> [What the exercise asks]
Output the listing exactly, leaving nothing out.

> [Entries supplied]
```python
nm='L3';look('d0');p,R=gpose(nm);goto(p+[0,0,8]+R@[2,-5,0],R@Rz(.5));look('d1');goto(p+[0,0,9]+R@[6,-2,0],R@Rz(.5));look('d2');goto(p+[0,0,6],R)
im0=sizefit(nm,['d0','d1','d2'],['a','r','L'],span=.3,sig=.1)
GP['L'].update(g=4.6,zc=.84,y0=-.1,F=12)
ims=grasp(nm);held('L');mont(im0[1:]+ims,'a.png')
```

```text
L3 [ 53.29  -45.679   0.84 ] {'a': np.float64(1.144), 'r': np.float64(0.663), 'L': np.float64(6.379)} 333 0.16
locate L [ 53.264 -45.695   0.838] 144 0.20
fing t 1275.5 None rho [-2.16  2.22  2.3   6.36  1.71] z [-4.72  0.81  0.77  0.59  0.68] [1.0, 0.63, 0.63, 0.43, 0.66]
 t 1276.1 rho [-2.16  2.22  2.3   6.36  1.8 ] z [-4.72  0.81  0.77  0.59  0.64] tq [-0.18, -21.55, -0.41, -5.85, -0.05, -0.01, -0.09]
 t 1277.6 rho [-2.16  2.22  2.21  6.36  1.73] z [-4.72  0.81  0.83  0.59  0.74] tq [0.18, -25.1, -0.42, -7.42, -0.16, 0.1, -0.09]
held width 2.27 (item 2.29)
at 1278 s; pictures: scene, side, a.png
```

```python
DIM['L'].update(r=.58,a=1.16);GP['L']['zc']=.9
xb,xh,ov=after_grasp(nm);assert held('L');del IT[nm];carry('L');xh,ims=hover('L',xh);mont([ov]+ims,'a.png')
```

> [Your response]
```python
nm='L3';look('d0');p,R=gpose(nm);goto(p+[0,0,8]+R@[2,-5,0],R@Rz(.5));look('d1');goto(p+[0,0,9]+R@[6,-2,0],R@Rz(.5));look('d2');goto(p+[0,0,6],R)
im0=sizefit(nm,['d0','d1','d2'],['a','r','L'],span=.3,sig=.1)
GP['L'].update(g=4.6,zc=.84,y0=-.1,F=12)
ims=grasp(nm);held('L');mont(im0[1:]+ims,'a.png')
```

```text
L3 [ 53.29  -45.679   0.84 ] {'a': np.float64(1.144), 'r': np.float64(0.663), 'L': np.float64(6.379)} 333 0.16
locate L [ 53.264 -45.695   0.838] 144 0.20
fing t 1275.5 None rho [-2.16  2.22  2.3   6.36  1.71] z [-4.72  0.81  0.77  0.59  0.68] [1.0, 0.63, 0.63, 0.43, 0.66]
 t 1276.1 rho [-2.16  2.22  2.3   6.36  1.8 ] z [-4.72  0.81  0.77  0.59  0.64] tq [-0.18, -21.55, -0.41, -5.85, -0.05, -0.01, -0.09]
 t 1277.6 rho [-2.16  2.22  2.21  6.36  1.73] z [-4.72  0.81  0.83  0.59  0.74] tq [0.18, -25.1, -0.42, -7.42, -0.16, 0.1, -0.09]
held width 2.27 (item 2.29)
at 1278 s; pictures: scene, side, a.png
```

```python
DIM['L'].update(r=.58,a=1.16);GP['L']['zc']=.9
xb,xh,ov=after_grasp(nm);assert held('L');del IT[nm];carry('L');xh,ims=hover('L',xh);mont([ov]+ims,'a.png')
```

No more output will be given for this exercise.